Over the next century, the rise of automobiles, along with the development of the National Park System, would transform the practice of camping from a radical excursion away from civilization to an extension of civilization's comforts in a "wild" setting. In the late 1920s, plant pathologist Emilio Meinecke became the first scientist to publicly express concerns about the impact of cars on ecologically fragile areas. After studying the effects of motor tourism in Sequoia National Park, Meinecke developed what is now the standardized campground road design: a one-way loop.

The advantage of the loop was that it prevented cars from driving willy-nilly and annihilating the flora; the result — or the disadvantage, depending on your point of view — is that today, from the Redwoods to the Badlands to North Beach, every campground feels weirdly, or perhaps comfortingly, the same.

True North

click to enlarge A postcard from a camping trip at North Beach, July 23-24, 1928 - COURTESY OF UNIVERSITY OF VERMONT SPECIAL COLLECTIONS
  • Courtesy of University of Vermont Special Collections
  • A postcard from a camping trip at North Beach, July 23-24, 1928

From its beginning, North Beach has been the de facto municipal resort of Burlington. As early as 1902, when swimming along the Burlington waterfront was illegal, parks commission president W.J. Van Patten expressed interest in establishing a public beach. In 1914, at a meeting of the First Church Brotherhood, summarized in the Burlington Free Press, Patten asserted that, due to the presence of sewage in the water in the city's south end, "the north beach would be most desirable."

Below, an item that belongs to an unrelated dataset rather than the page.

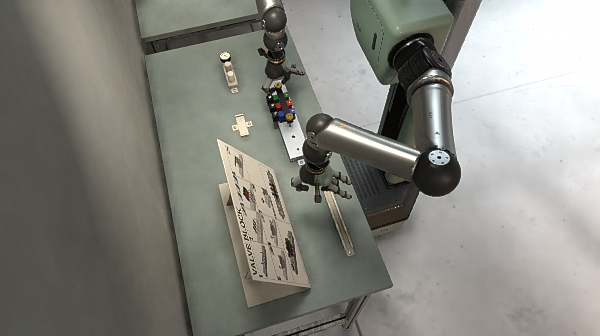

In July 1918, the city purchased 1,230 feet of lake frontage from the North Avenue property of Mary E. Arthur, along with 20 acres "for park purposes," for a grand total of $10,000. The "municipal bathing beach," as it came to be known, was an instant attraction. In its first season, the summer of 1919, the park commission declared it a success, and "only on the Fourth of July was [the beach] severely overcrowded." Over the next few decades, the city made infrastructure improvements with funding from the Civil Works Administration and president Franklin D. Roosevelt's Works Progress Administration.

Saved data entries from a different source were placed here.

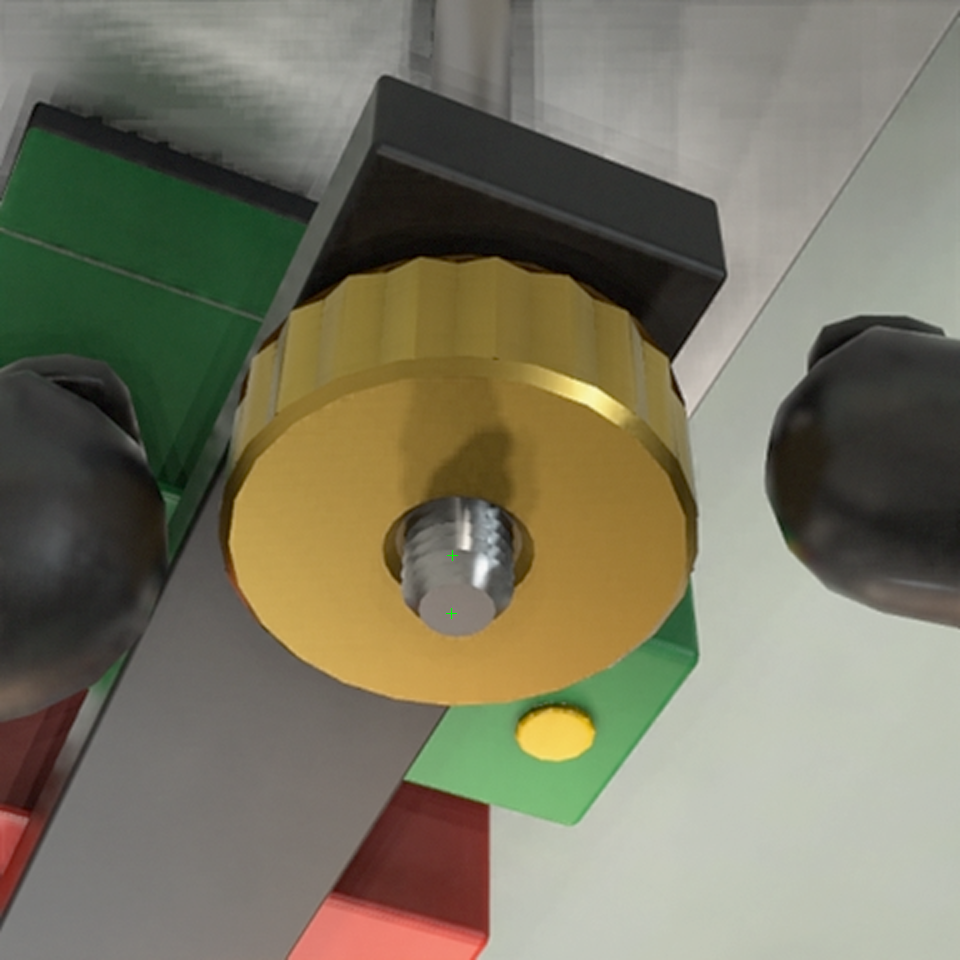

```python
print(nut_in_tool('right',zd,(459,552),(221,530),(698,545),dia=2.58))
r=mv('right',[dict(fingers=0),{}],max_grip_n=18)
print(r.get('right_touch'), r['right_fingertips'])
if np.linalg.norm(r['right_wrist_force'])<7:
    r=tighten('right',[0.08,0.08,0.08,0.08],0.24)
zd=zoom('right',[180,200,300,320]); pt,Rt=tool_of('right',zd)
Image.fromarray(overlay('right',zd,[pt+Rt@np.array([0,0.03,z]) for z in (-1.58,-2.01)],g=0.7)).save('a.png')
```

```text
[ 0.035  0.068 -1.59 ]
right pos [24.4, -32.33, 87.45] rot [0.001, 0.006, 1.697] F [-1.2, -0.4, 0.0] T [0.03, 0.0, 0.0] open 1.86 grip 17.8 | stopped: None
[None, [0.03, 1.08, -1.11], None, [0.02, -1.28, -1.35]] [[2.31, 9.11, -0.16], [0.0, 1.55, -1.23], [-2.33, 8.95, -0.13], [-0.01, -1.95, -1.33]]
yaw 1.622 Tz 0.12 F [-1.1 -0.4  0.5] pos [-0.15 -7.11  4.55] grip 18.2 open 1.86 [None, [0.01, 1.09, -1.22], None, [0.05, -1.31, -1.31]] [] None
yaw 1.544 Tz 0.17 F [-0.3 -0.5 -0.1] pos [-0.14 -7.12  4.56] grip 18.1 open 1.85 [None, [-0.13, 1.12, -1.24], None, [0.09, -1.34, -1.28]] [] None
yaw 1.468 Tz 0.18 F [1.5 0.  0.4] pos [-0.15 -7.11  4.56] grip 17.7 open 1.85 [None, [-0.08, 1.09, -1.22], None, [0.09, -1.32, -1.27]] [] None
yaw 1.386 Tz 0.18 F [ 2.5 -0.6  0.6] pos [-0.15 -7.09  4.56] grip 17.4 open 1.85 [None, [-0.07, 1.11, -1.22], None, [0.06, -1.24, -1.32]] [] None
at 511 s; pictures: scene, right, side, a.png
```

click to enlarge A family picnic at North Beach Campground, circa 1960-70 - COURTESY OF  BURLINGTON PARKS, RECREATION & WATERFRONT DEPARTMENT
  • Courtesy of Burlington Parks, Recreation & Waterfront Department
  • A family picnic at North Beach Campground, circa 1960-70

It's unclear when, exactly, auto-camping made its official debut at North Beach, but a 1941 notice in the Burlington Free Press indicates that the municipal park was already a destination for motor homes: "Main Line House Trailer. May be seen at Municipal Beach, Camping ground. R.C. Miller, owner." By the mid-1960s, camping had become enough of a draw at North Beach that the city constructed 30 new sites. Reservations spiked, in part, due to a blurb in the 1963 edition of the nationally distributed "Camping Guide," wherein editor George S. Wells described North Beach as "exceedingly pleasant."

Until 2014, there was no limit to the number of consecutive weeks you could reserve a campsite at North Beach, and the campground only accepted bookings over the phone or in person. That setup made it difficult for new people to secure a spot; meanwhile, sites were often left vacant because the campground lacked the staffing capacity to answer every phone inquiry. When Alec Kaeding became North Beach's campground and beach manager in 2014, he recognized that the existing system was costing the city tens of thousands in potential revenue each summer.

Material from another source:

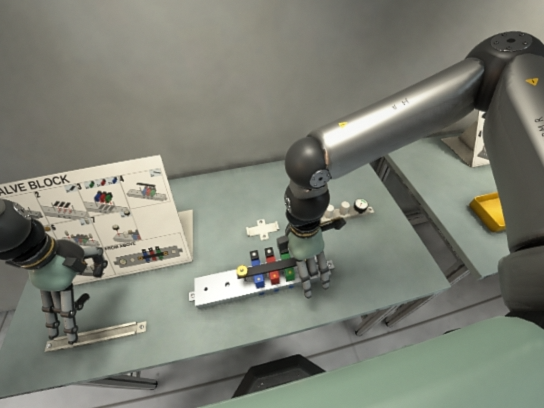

"I came from the Michigan state park system, and we had a two-week maximum stay, which worked really well," Kaeding said. "You get more people, and more families, and then they tell their friends."

That summer, Kaeding capped reservations at two weeks; in 2015, he implemented an online reservation system, making it easier for non-Vermonters — and non-English speakers — to book a site. The new reservation protocol has had a significant impact on the bottom line: In 2013, before Kaeding's overhaul, the campground brought in $357,000; in 2014, revenue rose to $425,025. Earnings have climbed steadily every year since; in 2018, North Beach netted $625,923, a 75 percent increase from 2013.

click to enlarge An undated  postcard - COURTESY OF UNIVERSITY OF VERMONT SPECIAL COLLECTIONS
  • Courtesy of University of Vermont Special Collections
  • An undated postcard

The most visible result of these administrative changes has been a shift in campground demographics. Over the past five years, North Beach has transformed from a semipermanent summer village, occupied year after year by more or less the same people, into a vacation destination where you can play the license plate game for more than five minutes without getting bored.

Of the 5,058 reservations at North Beach in 2018, only 441 came from Vermonters. Vacationers from states other than Vermont, New York, New Hampshire, Massachusetts and Connecticut accounted for 1,180 reservations; Canadians, as a single group, made up the largest proportion of reservations, with 1,887.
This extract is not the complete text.